Following up on our previous video about registration, we are going to implement proper error handling in this episode. Currently, any unhandled promise rejection such as the case with validation, causes the response to time out. This is because in Express, any exception thrown in an asynchronous route handler needs to be passed to next() explicitly.

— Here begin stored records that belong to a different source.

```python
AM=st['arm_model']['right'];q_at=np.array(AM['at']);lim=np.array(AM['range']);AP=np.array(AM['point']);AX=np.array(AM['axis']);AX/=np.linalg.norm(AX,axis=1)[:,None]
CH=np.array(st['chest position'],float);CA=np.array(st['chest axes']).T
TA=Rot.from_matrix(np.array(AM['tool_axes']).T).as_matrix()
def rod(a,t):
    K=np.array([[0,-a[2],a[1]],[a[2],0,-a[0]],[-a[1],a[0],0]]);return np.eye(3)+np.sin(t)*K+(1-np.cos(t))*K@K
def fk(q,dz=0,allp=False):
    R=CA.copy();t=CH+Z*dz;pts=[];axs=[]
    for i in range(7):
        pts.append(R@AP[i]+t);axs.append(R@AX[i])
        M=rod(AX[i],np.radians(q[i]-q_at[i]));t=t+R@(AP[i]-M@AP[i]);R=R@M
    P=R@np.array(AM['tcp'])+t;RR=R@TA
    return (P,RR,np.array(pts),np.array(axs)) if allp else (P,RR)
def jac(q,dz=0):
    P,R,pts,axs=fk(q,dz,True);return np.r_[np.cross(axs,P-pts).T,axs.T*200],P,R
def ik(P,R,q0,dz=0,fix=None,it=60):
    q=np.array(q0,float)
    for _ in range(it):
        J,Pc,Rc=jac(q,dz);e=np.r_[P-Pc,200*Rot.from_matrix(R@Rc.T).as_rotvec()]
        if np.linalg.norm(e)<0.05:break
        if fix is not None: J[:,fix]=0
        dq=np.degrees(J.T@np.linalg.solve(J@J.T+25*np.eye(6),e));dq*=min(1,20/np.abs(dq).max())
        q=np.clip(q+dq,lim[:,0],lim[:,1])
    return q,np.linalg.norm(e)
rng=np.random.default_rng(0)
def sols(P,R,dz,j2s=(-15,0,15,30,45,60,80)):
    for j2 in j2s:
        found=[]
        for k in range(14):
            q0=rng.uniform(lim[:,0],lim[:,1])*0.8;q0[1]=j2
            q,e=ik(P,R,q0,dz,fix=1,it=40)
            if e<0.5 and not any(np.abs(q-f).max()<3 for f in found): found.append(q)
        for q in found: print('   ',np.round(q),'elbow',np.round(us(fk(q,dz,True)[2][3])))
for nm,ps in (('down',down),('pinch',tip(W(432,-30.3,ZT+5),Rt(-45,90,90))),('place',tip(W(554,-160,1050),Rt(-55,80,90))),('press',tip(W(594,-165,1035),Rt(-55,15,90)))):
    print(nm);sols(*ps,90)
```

We can ameliorate this with repeated try-catch blocks around asynchronous code. However, this approach doesn’t scale and leads to duplication. Instead, we are going to wrap each async handler function with a wrapper function. This will tack on catch(next) to each promise chain, so in case of an exception, it gets properly forwarded to the centralized error handler. You can read up on this technique in more detail at StrongLoop https://strongloop.com/strongblog/asy

As far as capturing 404 and 500 errors in Express, the docs, specifically the FAQ section, are very clear on this https://expressjs.com/en/starter/faq… You can mount two middleware functions at the bottom of the stack, one to handle any unmatched routes and the other to be a catch-all for any unexpected errors (ex: failed DB queries, runtime exceptions, etc.). Just be sure to attach them to the express() and not Router() instance; otherwise, they won’t get matched.

To differentiate between 4xx and 5xx errors, we will also define custom Error classes for each HTTP status code, such as 400 and 404. This will allow us to send back proper status codes and only log the stack trace of internal server errors.